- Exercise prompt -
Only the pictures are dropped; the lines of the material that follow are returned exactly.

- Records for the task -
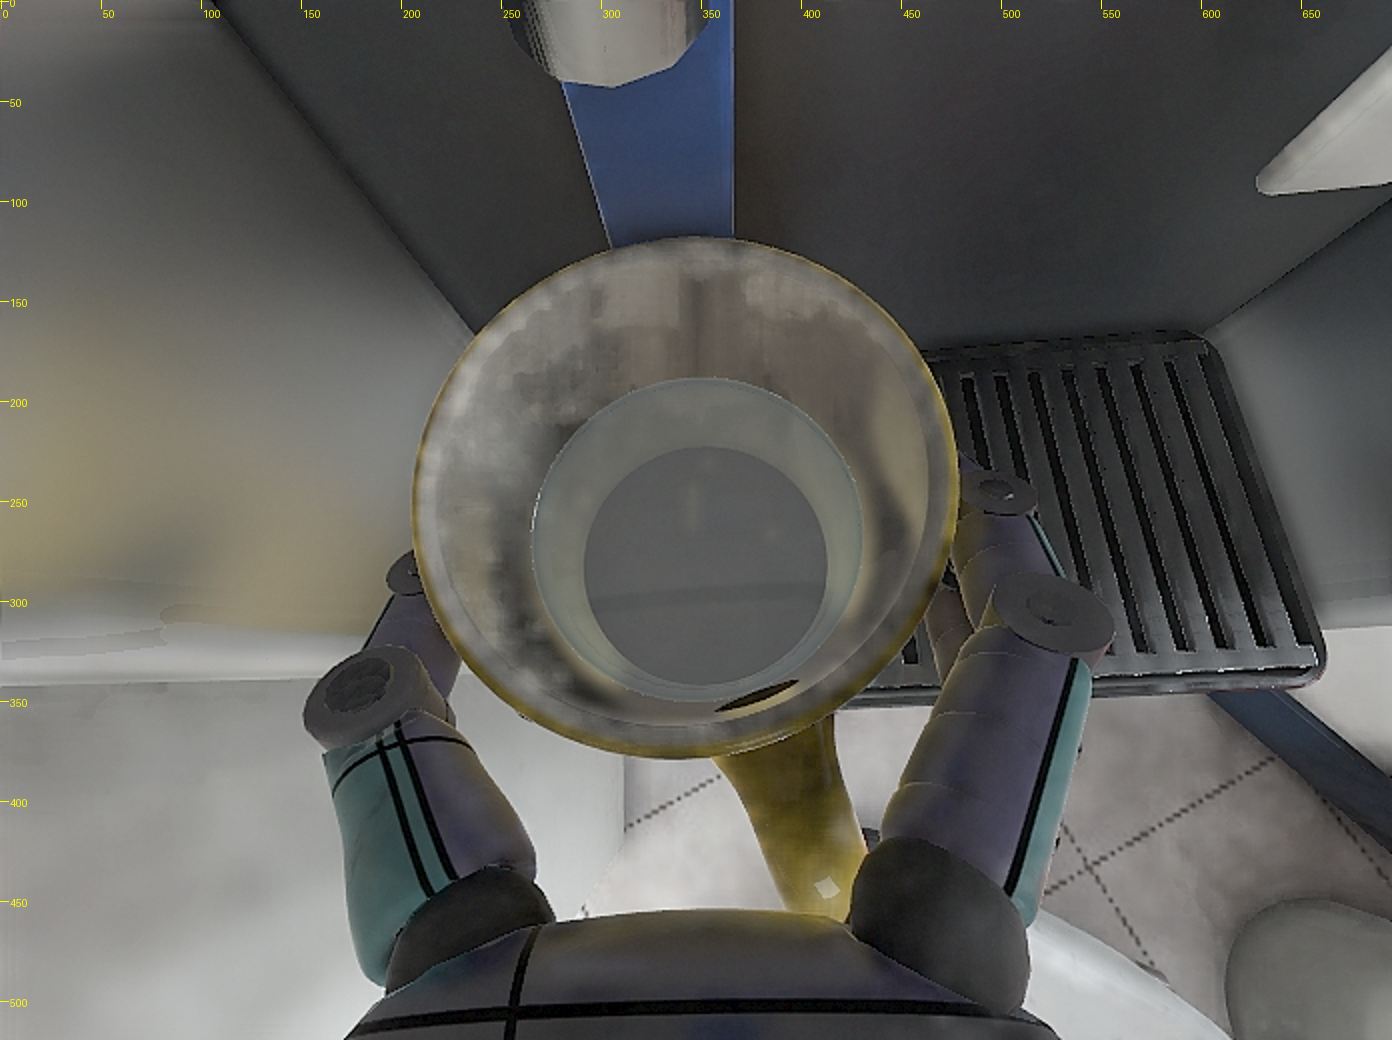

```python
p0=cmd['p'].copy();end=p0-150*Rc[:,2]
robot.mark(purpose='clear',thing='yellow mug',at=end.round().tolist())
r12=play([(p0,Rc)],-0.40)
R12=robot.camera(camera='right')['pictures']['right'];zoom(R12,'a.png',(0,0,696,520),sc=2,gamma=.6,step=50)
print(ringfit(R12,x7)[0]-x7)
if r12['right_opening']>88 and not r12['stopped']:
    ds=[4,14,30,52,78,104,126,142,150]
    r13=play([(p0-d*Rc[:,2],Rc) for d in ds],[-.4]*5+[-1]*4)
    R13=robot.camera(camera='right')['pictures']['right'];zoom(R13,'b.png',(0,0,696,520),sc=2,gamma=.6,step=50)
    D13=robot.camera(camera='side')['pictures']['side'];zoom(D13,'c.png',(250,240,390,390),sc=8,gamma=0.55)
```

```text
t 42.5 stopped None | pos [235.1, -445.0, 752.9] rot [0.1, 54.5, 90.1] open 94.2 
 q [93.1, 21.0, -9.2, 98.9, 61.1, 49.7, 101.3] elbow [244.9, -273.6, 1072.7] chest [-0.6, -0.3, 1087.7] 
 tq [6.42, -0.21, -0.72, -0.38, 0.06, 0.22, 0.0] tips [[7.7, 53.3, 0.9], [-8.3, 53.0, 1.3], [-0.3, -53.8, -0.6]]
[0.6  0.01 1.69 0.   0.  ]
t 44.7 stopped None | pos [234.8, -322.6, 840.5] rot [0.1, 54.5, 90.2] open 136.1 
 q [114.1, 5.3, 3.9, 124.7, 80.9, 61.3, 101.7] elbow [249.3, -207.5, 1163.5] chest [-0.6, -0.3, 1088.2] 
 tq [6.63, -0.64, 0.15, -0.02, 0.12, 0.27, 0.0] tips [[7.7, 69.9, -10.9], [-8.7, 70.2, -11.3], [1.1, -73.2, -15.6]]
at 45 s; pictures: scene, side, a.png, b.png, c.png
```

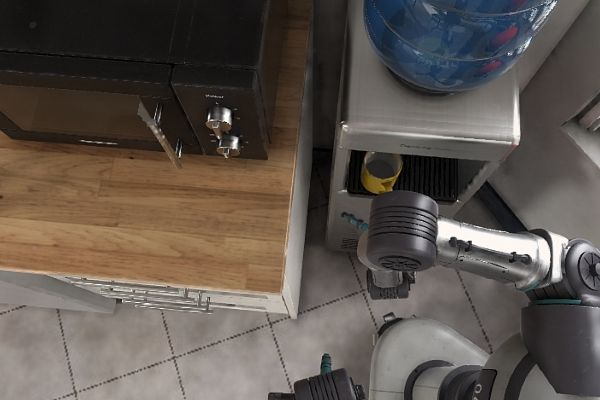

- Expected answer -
```python
p0=cmd['p'].copy();end=p0-150*Rc[:,2]
robot.mark(purpose='clear',thing='yellow mug',at=end.round().tolist())
r12=play([(p0,Rc)],-0.40)
R12=robot.camera(camera='right')['pictures']['right'];zoom(R12,'a.png',(0,0,696,520),sc=2,gamma=.6,step=50)
print(ringfit(R12,x7)[0]-x7)
if r12['right_opening']>88 and not r12['stopped']:
    ds=[4,14,30,52,78,104,126,142,150]
    r13=play([(p0-d*Rc[:,2],Rc) for d in ds],[-.4]*5+[-1]*4)
    R13=robot.camera(camera='right')['pictures']['right'];zoom(R13,'b.png',(0,0,696,520),sc=2,gamma=.6,step=50)
    D13=robot.camera(camera='side')['pictures']['side'];zoom(D13,'c.png',(250,240,390,390),sc=8,gamma=0.55)
```

```text
t 42.5 stopped None | pos [235.1, -445.0, 752.9] rot [0.1, 54.5, 90.1] open 94.2 
 q [93.1, 21.0, -9.2, 98.9, 61.1, 49.7, 101.3] elbow [244.9, -273.6, 1072.7] chest [-0.6, -0.3, 1087.7] 
 tq [6.42, -0.21, -0.72, -0.38, 0.06, 0.22, 0.0] tips [[7.7, 53.3, 0.9], [-8.3, 53.0, 1.3], [-0.3, -53.8, -0.6]]
[0.6  0.01 1.69 0.   0.  ]
t 44.7 stopped None | pos [234.8, -322.6, 840.5] rot [0.1, 54.5, 90.2] open 136.1 
 q [114.1, 5.3, 3.9, 124.7, 80.9, 61.3, 101.7] elbow [249.3, -207.5, 1163.5] chest [-0.6, -0.3, 1088.2] 
 tq [6.63, -0.64, 0.15, -0.02, 0.12, 0.27, 0.0] tips [[7.7, 69.9, -10.9], [-8.7, 70.2, -11.3], [1.1, -73.2, -15.6]]
at 45 s; pictures: scene, side, a.png, b.png, c.png
```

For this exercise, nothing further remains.